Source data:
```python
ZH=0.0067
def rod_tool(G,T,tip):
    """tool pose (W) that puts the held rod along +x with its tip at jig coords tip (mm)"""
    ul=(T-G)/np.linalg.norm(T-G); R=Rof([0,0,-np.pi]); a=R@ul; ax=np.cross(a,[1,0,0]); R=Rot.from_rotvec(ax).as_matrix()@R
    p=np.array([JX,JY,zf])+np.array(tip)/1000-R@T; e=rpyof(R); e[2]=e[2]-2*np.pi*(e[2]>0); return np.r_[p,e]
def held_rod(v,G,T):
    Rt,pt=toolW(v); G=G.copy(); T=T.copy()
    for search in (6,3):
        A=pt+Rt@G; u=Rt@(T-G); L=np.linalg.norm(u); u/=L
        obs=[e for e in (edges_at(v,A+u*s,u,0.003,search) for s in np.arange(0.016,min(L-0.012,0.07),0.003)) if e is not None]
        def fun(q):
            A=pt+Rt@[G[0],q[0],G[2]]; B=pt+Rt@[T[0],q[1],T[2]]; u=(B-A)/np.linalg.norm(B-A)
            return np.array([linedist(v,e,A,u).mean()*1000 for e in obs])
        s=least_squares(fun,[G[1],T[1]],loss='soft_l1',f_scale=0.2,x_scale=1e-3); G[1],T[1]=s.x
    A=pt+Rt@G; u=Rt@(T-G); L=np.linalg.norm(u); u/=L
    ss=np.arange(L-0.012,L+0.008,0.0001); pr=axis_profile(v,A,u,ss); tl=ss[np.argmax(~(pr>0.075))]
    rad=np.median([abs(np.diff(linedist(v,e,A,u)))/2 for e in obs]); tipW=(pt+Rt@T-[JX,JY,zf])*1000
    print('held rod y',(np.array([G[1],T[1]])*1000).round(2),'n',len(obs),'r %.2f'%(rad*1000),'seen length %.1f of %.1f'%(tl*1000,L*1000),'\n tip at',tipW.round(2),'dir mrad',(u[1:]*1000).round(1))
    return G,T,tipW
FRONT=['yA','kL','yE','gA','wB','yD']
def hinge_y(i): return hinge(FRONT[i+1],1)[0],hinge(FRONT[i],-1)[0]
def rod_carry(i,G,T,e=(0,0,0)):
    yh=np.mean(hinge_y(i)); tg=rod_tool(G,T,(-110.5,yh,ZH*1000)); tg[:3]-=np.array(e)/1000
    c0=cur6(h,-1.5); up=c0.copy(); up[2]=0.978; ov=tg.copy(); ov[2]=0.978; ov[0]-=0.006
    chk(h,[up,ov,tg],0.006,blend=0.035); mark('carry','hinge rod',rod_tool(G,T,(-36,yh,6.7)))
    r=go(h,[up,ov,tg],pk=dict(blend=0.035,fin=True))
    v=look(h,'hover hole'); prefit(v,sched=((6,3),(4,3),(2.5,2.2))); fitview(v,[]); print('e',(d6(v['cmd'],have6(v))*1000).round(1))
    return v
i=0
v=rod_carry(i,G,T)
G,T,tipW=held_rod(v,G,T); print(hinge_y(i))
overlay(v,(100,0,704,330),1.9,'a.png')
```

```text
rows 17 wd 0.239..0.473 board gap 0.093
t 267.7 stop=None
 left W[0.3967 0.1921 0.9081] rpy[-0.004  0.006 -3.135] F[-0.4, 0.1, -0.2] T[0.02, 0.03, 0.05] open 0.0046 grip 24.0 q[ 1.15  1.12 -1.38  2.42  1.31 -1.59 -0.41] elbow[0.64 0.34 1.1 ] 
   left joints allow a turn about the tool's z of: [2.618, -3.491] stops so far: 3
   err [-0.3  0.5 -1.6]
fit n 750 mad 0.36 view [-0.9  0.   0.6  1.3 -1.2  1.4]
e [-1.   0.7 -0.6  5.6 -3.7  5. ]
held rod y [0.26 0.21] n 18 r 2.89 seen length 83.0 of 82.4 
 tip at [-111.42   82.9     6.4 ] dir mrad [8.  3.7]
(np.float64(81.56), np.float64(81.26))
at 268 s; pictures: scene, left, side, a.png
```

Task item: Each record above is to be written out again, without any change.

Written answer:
```python
ZH=0.0067
def rod_tool(G,T,tip):
    """tool pose (W) that puts the held rod along +x with its tip at jig coords tip (mm)"""
    ul=(T-G)/np.linalg.norm(T-G); R=Rof([0,0,-np.pi]); a=R@ul; ax=np.cross(a,[1,0,0]); R=Rot.from_rotvec(ax).as_matrix()@R
    p=np.array([JX,JY,zf])+np.array(tip)/1000-R@T; e=rpyof(R); e[2]=e[2]-2*np.pi*(e[2]>0); return np.r_[p,e]
def held_rod(v,G,T):
    Rt,pt=toolW(v); G=G.copy(); T=T.copy()
    for search in (6,3):
        A=pt+Rt@G; u=Rt@(T-G); L=np.linalg.norm(u); u/=L
        obs=[e for e in (edges_at(v,A+u*s,u,0.003,search) for s in np.arange(0.016,min(L-0.012,0.07),0.003)) if e is not None]
        def fun(q):
            A=pt+Rt@[G[0],q[0],G[2]]; B=pt+Rt@[T[0],q[1],T[2]]; u=(B-A)/np.linalg.norm(B-A)
            return np.array([linedist(v,e,A,u).mean()*1000 for e in obs])
        s=least_squares(fun,[G[1],T[1]],loss='soft_l1',f_scale=0.2,x_scale=1e-3); G[1],T[1]=s.x
    A=pt+Rt@G; u=Rt@(T-G); L=np.linalg.norm(u); u/=L
    ss=np.arange(L-0.012,L+0.008,0.0001); pr=axis_profile(v,A,u,ss); tl=ss[np.argmax(~(pr>0.075))]
    rad=np.median([abs(np.diff(linedist(v,e,A,u)))/2 for e in obs]); tipW=(pt+Rt@T-[JX,JY,zf])*1000
    print('held rod y',(np.array([G[1],T[1]])*1000).round(2),'n',len(obs),'r %.2f'%(rad*1000),'seen length %.1f of %.1f'%(tl*1000,L*1000),'\n tip at',tipW.round(2),'dir mrad',(u[1:]*1000).round(1))
    return G,T,tipW
FRONT=['yA','kL','yE','gA','wB','yD']
def hinge_y(i): return hinge(FRONT[i+1],1)[0],hinge(FRONT[i],-1)[0]
def rod_carry(i,G,T,e=(0,0,0)):
    yh=np.mean(hinge_y(i)); tg=rod_tool(G,T,(-110.5,yh,ZH*1000)); tg[:3]-=np.array(e)/1000
    c0=cur6(h,-1.5); up=c0.copy(); up[2]=0.978; ov=tg.copy(); ov[2]=0.978; ov[0]-=0.006
    chk(h,[up,ov,tg],0.006,blend=0.035); mark('carry','hinge rod',rod_tool(G,T,(-36,yh,6.7)))
    r=go(h,[up,ov,tg],pk=dict(blend=0.035,fin=True))
    v=look(h,'hover hole'); prefit(v,sched=((6,3),(4,3),(2.5,2.2))); fitview(v,[]); print('e',(d6(v['cmd'],have6(v))*1000).round(1))
    return v
i=0
v=rod_carry(i,G,T)
G,T,tipW=held_rod(v,G,T); print(hinge_y(i))
overlay(v,(100,0,704,330),1.9,'a.png')
```

```text
rows 17 wd 0.239..0.473 board gap 0.093
t 267.7 stop=None
 left W[0.3967 0.1921 0.9081] rpy[-0.004  0.006 -3.135] F[-0.4, 0.1, -0.2] T[0.02, 0.03, 0.05] open 0.0046 grip 24.0 q[ 1.15  1.12 -1.38  2.42  1.31 -1.59 -0.41] elbow[0.64 0.34 1.1 ] 
   left joints allow a turn about the tool's z of: [2.618, -3.491] stops so far: 3
   err [-0.3  0.5 -1.6]
fit n 750 mad 0.36 view [-0.9  0.   0.6  1.3 -1.2  1.4]
e [-1.   0.7 -0.6  5.6 -3.7  5. ]
held rod y [0.26 0.21] n 18 r 2.89 seen length 83.0 of 82.4 
 tip at [-111.42   82.9     6.4 ] dir mrad [8.  3.7]
(np.float64(81.56), np.float64(81.26))
at 268 s; pictures: scene, left, side, a.png
```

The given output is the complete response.